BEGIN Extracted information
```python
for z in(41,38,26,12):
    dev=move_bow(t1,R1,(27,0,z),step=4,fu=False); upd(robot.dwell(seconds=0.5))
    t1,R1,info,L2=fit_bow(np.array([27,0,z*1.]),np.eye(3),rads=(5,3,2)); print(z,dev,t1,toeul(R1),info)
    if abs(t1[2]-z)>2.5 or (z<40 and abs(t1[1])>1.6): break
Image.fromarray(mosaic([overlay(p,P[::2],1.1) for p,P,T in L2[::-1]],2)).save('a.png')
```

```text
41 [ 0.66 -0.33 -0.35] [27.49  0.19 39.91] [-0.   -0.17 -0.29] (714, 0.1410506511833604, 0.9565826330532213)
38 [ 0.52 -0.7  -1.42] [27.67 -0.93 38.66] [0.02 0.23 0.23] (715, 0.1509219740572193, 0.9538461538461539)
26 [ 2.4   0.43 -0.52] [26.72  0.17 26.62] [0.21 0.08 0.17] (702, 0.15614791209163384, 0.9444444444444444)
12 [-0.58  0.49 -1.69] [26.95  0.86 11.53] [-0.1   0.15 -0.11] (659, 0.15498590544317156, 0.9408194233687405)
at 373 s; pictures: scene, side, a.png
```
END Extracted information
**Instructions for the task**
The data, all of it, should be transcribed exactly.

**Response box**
```python
for z in(41,38,26,12):
    dev=move_bow(t1,R1,(27,0,z),step=4,fu=False); upd(robot.dwell(seconds=0.5))
    t1,R1,info,L2=fit_bow(np.array([27,0,z*1.]),np.eye(3),rads=(5,3,2)); print(z,dev,t1,toeul(R1),info)
    if abs(t1[2]-z)>2.5 or (z<40 and abs(t1[1])>1.6): break
Image.fromarray(mosaic([overlay(p,P[::2],1.1) for p,P,T in L2[::-1]],2)).save('a.png')
```

```text
41 [ 0.66 -0.33 -0.35] [27.49  0.19 39.91] [-0.   -0.17 -0.29] (714, 0.1410506511833604, 0.9565826330532213)
38 [ 0.52 -0.7  -1.42] [27.67 -0.93 38.66] [0.02 0.23 0.23] (715, 0.1509219740572193, 0.9538461538461539)
26 [ 2.4   0.43 -0.52] [26.72  0.17 26.62] [0.21 0.08 0.17] (702, 0.15614791209163384, 0.9444444444444444)
12 [-0.58  0.49 -1.69] [26.95  0.86 11.53] [-0.1   0.15 -0.11] (659, 0.15498590544317156, 0.9408194233687405)
at 373 s; pictures: scene, side, a.png
```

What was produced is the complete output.